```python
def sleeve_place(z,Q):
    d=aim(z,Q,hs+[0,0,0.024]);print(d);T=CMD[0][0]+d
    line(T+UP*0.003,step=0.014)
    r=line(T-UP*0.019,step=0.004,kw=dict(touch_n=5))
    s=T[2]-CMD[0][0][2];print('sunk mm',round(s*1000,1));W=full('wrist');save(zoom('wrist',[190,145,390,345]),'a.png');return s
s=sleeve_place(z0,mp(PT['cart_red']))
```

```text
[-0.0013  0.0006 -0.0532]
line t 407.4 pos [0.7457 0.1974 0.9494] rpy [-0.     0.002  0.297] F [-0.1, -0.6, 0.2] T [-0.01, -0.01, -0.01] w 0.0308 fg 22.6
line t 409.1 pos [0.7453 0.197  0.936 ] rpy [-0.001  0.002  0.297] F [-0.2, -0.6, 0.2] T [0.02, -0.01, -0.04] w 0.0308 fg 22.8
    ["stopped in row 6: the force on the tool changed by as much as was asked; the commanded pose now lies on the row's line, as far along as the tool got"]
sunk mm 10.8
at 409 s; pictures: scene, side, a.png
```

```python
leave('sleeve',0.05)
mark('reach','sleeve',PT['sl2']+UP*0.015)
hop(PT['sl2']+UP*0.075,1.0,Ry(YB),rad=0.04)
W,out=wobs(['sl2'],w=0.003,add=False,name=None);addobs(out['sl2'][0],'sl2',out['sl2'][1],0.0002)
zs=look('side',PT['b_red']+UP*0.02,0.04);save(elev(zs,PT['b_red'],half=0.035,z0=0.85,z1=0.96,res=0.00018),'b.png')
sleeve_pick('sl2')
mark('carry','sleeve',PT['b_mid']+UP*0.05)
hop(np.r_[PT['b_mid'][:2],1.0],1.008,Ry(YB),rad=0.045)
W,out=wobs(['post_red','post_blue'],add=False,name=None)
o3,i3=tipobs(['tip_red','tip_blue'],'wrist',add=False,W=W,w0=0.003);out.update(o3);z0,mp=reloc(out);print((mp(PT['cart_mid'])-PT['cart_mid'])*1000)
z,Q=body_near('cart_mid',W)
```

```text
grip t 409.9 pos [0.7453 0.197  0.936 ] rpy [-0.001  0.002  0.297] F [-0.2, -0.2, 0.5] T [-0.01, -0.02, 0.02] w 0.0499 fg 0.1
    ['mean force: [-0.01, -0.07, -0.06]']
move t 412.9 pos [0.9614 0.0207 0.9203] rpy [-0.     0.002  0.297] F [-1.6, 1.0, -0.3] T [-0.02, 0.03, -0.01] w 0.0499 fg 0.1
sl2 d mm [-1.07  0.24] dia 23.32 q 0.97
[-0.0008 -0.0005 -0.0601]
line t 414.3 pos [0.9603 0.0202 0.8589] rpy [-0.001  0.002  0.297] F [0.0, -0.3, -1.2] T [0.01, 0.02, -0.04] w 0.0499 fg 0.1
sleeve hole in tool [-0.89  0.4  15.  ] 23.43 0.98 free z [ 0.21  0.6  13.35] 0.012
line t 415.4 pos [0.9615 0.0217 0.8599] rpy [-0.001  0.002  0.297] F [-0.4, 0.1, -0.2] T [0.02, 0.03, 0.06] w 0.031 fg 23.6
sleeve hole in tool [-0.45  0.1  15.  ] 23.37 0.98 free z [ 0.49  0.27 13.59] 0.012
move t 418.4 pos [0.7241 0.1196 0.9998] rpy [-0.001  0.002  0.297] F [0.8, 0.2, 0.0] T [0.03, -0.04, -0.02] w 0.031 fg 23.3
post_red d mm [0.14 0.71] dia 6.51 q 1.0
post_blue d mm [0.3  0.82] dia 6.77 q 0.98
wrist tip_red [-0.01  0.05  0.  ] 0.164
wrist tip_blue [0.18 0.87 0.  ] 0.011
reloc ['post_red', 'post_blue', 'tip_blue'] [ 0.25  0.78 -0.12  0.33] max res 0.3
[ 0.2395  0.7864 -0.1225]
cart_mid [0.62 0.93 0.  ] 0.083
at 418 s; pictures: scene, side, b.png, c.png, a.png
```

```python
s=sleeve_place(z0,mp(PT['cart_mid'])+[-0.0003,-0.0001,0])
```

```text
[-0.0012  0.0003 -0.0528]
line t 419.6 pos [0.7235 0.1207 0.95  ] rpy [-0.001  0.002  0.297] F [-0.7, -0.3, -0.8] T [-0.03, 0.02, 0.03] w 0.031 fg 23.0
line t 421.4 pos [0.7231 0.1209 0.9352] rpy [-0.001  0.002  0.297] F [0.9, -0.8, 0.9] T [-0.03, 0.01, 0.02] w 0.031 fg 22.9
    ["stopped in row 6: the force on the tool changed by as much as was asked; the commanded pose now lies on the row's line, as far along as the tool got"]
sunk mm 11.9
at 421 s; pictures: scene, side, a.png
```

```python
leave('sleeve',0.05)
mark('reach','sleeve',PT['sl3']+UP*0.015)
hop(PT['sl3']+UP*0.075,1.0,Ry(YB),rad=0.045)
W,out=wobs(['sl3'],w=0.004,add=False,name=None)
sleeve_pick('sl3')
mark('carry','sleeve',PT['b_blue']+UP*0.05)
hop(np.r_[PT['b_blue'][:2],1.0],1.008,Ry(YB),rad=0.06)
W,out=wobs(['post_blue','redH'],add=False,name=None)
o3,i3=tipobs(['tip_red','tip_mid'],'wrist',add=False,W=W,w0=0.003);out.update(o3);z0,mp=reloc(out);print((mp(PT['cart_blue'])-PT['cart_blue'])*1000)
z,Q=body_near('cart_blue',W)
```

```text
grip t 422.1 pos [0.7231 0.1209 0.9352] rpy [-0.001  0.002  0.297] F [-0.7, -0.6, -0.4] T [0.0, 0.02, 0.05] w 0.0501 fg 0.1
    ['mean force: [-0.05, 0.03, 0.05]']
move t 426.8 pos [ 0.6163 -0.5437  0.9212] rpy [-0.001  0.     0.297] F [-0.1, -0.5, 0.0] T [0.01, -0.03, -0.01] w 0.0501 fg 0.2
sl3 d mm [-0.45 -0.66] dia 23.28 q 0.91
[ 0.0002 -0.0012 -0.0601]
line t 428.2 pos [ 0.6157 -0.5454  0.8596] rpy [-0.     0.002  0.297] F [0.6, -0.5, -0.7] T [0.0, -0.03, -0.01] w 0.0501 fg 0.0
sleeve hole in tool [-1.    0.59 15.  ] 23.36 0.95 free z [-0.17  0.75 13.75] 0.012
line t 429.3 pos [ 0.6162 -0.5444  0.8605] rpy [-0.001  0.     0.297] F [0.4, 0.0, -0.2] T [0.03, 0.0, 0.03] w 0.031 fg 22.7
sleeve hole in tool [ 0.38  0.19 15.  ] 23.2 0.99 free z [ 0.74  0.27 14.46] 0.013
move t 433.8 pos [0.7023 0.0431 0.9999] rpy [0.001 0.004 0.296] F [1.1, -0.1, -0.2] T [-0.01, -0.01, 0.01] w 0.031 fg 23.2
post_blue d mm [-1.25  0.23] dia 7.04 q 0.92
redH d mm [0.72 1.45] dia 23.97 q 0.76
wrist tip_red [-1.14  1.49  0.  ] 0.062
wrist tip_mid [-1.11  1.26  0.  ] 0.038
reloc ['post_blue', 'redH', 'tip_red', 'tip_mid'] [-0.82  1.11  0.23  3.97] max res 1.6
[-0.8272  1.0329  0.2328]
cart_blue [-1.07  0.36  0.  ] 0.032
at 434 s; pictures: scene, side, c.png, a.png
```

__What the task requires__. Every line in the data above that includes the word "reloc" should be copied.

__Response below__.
o3,i3=tipobs(['tip_red','tip_blue'],'wrist',add=False,W=W,w0=0.003);out.update(o3);z0,mp=reloc(out);print((mp(PT['cart_mid'])-PT['cart_mid'])*1000)
reloc ['post_red', 'post_blue', 'tip_blue'] [ 0.25  0.78 -0.12  0.33] max res 0.3
o3,i3=tipobs(['tip_red','tip_mid'],'wrist',add=False,W=W,w0=0.003);out.update(o3);z0,mp=reloc(out);print((mp(PT['cart_blue'])-PT['cart_blue'])*1000)
reloc ['post_blue', 'redH', 'tip_red', 'tip_mid'] [-0.82  1.11  0.23  3.97] max res 1.6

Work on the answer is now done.